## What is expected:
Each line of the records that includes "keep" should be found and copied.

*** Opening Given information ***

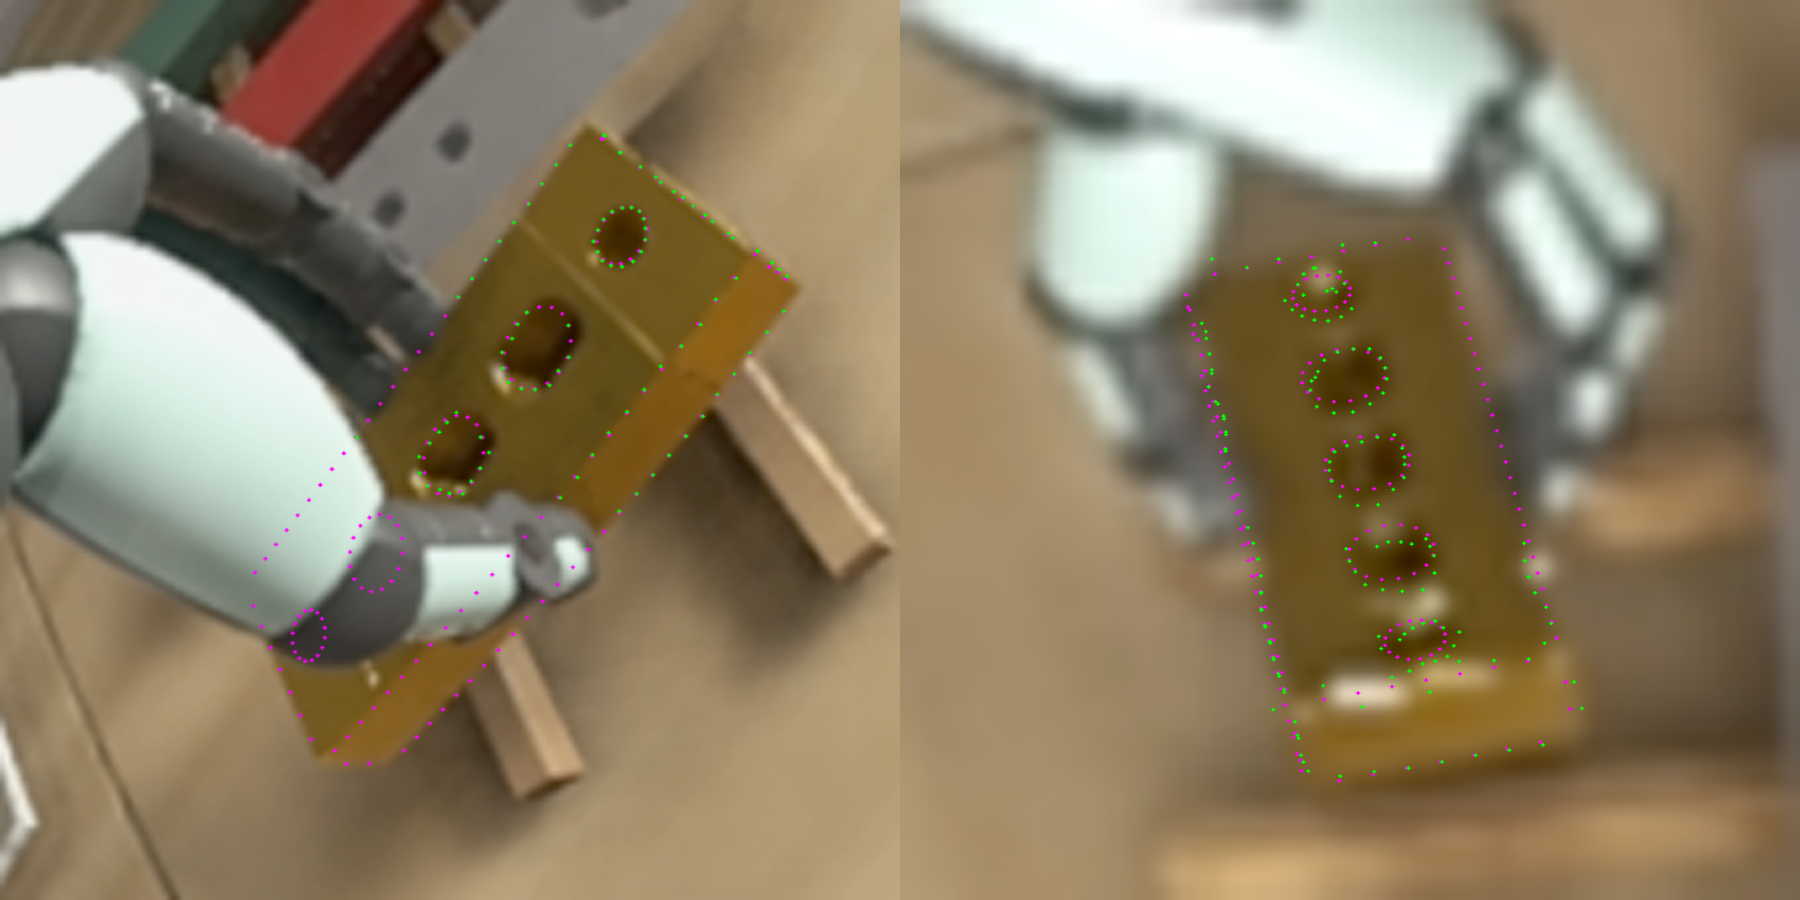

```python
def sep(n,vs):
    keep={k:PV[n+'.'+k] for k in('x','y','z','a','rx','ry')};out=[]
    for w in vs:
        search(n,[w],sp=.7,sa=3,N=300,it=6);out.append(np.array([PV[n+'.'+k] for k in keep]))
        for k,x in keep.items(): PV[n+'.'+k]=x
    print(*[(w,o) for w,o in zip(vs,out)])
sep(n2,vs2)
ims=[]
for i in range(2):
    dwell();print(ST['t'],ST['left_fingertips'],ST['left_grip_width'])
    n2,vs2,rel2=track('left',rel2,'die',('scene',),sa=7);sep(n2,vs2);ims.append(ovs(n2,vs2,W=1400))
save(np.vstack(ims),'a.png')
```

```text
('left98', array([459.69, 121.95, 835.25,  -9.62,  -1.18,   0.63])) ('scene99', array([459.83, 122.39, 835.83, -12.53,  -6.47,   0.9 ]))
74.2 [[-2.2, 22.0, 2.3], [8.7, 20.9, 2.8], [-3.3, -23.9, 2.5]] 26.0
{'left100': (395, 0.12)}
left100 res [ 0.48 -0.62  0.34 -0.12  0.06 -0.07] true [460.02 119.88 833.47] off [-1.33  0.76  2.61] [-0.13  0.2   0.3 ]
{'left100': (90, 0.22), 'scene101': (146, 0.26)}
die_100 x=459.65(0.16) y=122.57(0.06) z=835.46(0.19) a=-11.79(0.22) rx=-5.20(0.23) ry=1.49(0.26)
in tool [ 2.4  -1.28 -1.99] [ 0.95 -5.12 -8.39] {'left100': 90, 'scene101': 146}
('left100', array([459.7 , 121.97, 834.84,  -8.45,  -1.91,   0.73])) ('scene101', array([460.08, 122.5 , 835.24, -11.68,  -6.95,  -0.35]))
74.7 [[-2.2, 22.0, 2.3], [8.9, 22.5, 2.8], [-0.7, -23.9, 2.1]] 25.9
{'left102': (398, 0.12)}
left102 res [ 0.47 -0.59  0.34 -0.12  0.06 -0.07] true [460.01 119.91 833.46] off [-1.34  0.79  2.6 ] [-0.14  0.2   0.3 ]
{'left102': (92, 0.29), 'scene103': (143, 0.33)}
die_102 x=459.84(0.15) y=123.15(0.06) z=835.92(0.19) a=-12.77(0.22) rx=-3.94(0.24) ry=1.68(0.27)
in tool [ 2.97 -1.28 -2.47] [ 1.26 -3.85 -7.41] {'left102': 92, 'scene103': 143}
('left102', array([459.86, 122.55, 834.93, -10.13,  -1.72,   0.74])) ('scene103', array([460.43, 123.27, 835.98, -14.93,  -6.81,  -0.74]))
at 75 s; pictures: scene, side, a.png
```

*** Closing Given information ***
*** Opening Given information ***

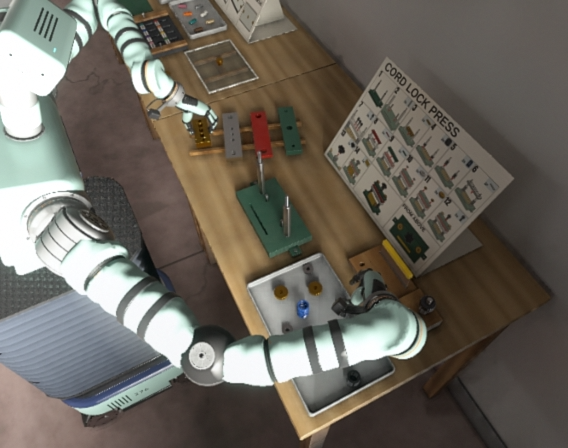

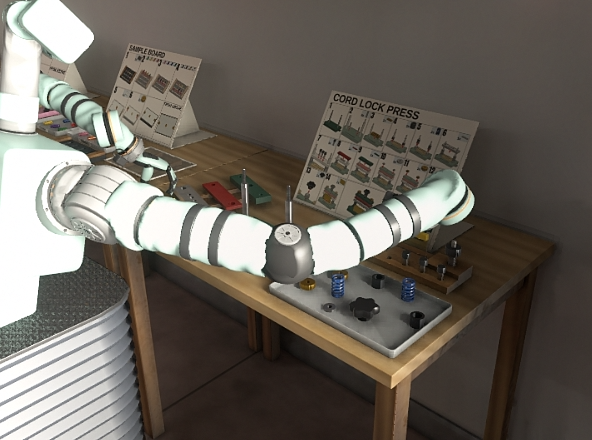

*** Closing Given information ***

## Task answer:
    keep={k:PV[n+'.'+k] for k in('x','y','z','a','rx','ry')};out=[]
        search(n,[w],sp=.7,sa=3,N=300,it=6);out.append(np.array([PV[n+'.'+k] for k in keep]))
        for k,x in keep.items(): PV[n+'.'+k]=x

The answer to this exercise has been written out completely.